Пять доказательств бытия божия («...коих, как известно, существует ровно пять»). Эта сцена, в которой Воланд прибегает к доказательству существования силы, управляющей жизнью мира (выдвинутому в свое время Фомой Аквинским), на самом деле сбивается на доказательство существования силы, которая управляет смертью. Эта булгаковская сцена имеет свои корни в другой, уже упоминавшейся нами, сцене — в Главе 9 романа «Братья Карамазовы», где Черт Достоевского (так же как и Воланд Булгакова, который глумится над Иваном Бездомным), — хочет доказать Ивану Карамазову свое существование («Цель твоего появления уверить меня, что ты есь», — говорит Иван Федорович).

Если Воланд ищет доказательств «материальных», в качестве такого доказательства предъявляя голову редактора Берлиоза, отрезанную трамваем (просто программирует его смерть, играя при этом, как игрушками, расположением планет), то Черт у Достоевского более идеалист. Он доказывает свое существование по своей «методе», говоря Ивану: «Я тебя вожу между верой и безверием попеременно, и тут у меня своя цель. Новая метода-с!». Черт у Достоевского очень легко доказывает свое существование, потому что у него «метода-с». Он берет философский постулат Декарта «Je pense donc je suis» («Мыслю, следовательно, существую», фр.), и переиначивает его смысл, так сказать, методом от противного: «Поскольку я — существо мыслящее, значит, я существую», — доказывает он, полагая при этом себя существом мыслящим — sapience (в отличие от homo sapience — человека, над которым он постоянно глумится как над существом неразумным), и на этом основании Черт у Достоевского в качестве доказательства своего существования делает логический вывод: раз я мыслю, значит, я (черт) существую.

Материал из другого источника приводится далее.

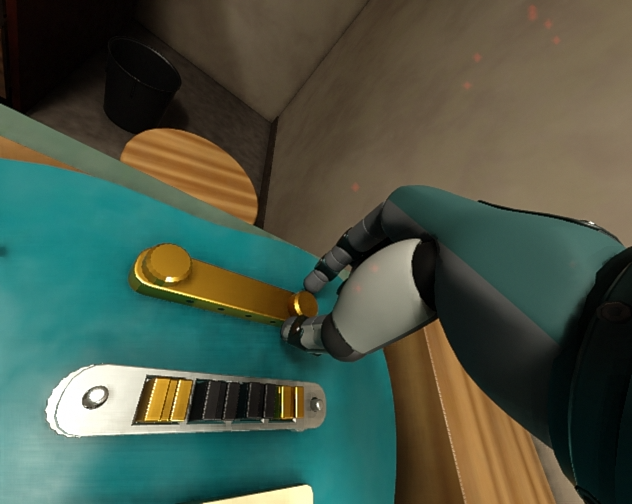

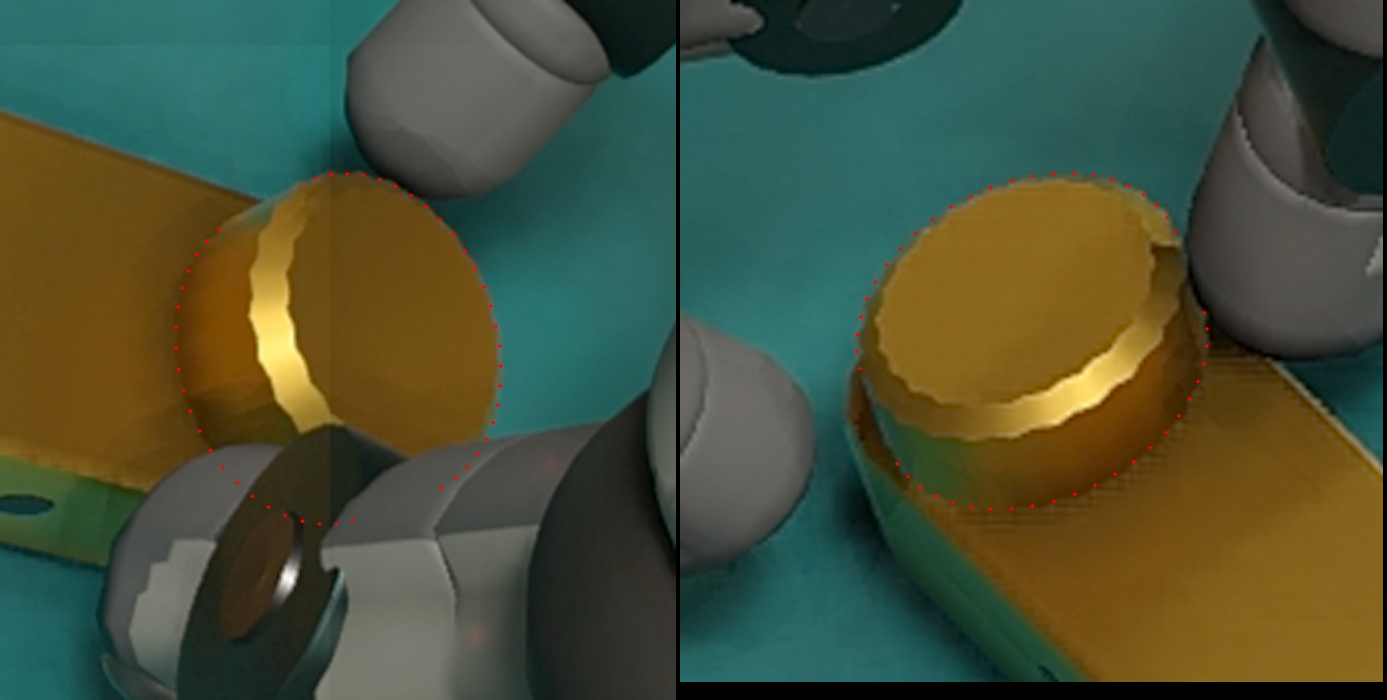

Тема доказательств Бога получает в антижанре свое развитие, обрастая от произведения к произведению все новыми легендами и мифами и получая даже нумерацию доказательств, словно нумерацию глав, подобно какому-нибудь художественному произведению. У Булгакова Воланд напоминает поэту Ивану Бездомному и председателю московского литобъединения Михаилу Берлиозу о существующих пяти доказательств (Фомы Аквинского): «Но, позвольте вас спросить, — после тревожного раздумья спросил заграничный гость, — как же быть с доказательствами бытия божия, коих, как известно, существует ровно пять?

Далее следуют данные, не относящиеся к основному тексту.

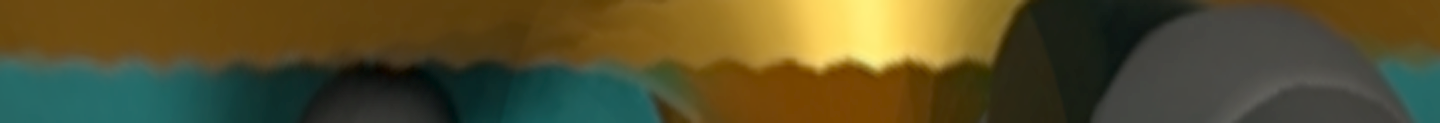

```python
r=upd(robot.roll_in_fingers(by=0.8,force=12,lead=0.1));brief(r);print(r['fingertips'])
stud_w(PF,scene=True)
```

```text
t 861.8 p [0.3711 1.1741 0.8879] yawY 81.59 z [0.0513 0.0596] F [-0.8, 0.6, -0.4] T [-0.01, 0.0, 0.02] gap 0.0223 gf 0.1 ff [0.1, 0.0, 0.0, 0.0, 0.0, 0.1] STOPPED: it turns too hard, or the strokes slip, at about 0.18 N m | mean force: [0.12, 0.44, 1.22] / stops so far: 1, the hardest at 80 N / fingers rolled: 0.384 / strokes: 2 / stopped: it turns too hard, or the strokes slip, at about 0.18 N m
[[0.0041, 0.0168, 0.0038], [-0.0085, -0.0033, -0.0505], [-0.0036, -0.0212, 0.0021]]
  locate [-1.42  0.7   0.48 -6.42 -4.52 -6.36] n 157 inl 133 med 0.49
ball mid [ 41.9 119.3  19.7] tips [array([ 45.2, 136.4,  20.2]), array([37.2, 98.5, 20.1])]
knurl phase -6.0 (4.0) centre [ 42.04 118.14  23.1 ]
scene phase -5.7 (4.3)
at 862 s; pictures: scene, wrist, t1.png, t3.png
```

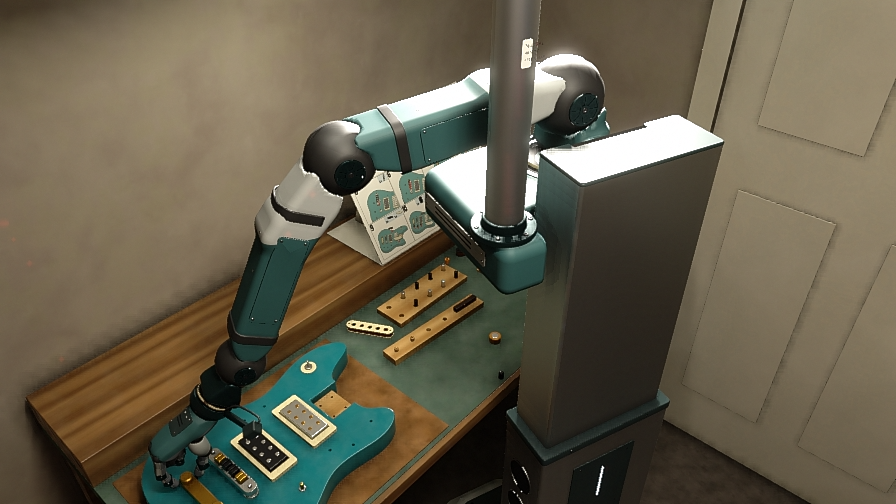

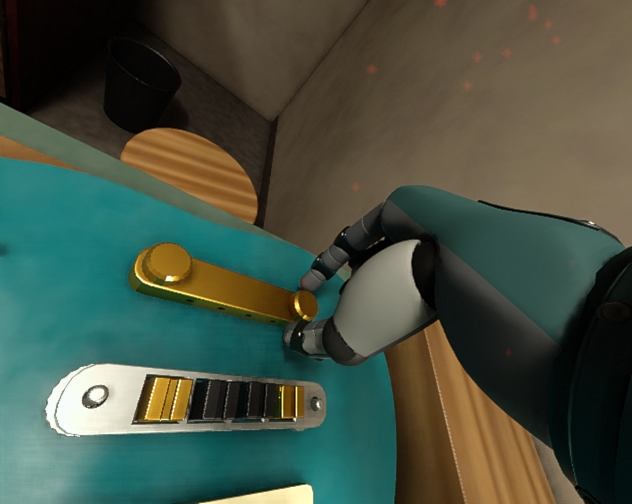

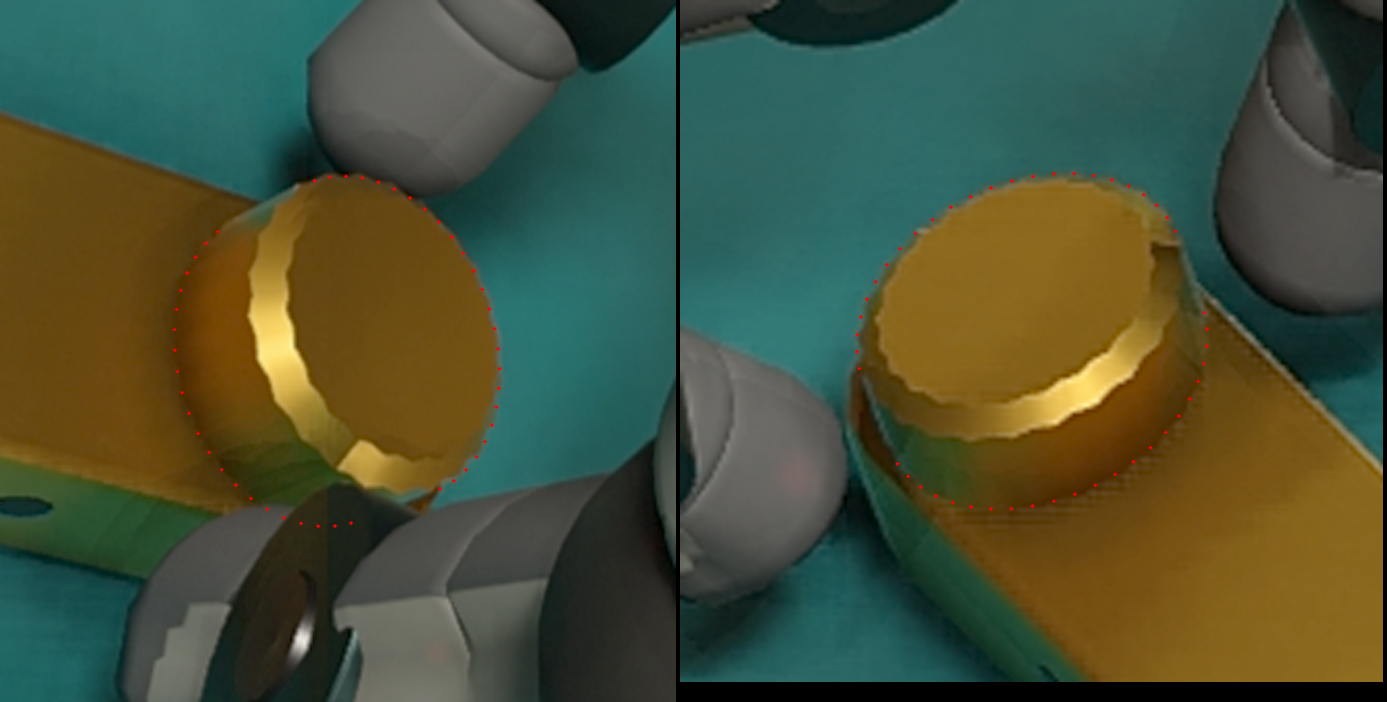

— Увы! — с сожалением ответил Берлиоз, — ни одно из этих доказательств ничего не стоит, и человечество давно сдало их в архив. Ведь согласитесь, что в области разума никакого доказательства существования бога быть не может» (гл. 1).

Шестое доказательство («Доказательство Канта... также неубедительно»). Шестое доказательство существования Бога, как известно из философии, вывел немецкий философ-идеалист Иммануил Кант — «этическое доказательство» бытия сверхчувственного мира, которое исходит из объективного существования морали и этических законов, регулирующих поведение человеческих существ.

Тема шестого доказательства становится темой художественных произведений Достоевского и Булгакова. Еще до Булгакова речь о шестом доказательстве Бога идет у Достоевского в Главе 9 «Братьев Карамазовых» — в диалоге Черта с Иваном Карамазовым. Булгаков подхватывает и развивает этот мотив доказательств в «Мастере и Маргарите», в котором у него, так же как и у Достоевского, много игровых и смеховых элементов, происходящих из оксюморонов, которыми сыплет Черт (а затем и Воланд у Булгакова). Стилистическая фигура оксюморон — сочетание слов с противоположным значением, сочетая несочетаемое, дает в результате сильный смеховой эффект, и именно этим эффектом и пользуется остроумный черт у Достоевского, глумясь над homo sapience.

Воланд у Булгакова, также как и Черт Достоевского, поднимает вопрос о шестом доказательстве, которое приписывают Иммануилу Канту: «Браво! — вскричал иностранец, — браво! Вы полностью повторили мысль беспокойного старика Иммануила по этому поводу. Но вот курьез: он начисто разрушил все пять доказательств, а затем, как бы в насмешку над самим собою, соорудил собственное шестое доказательство!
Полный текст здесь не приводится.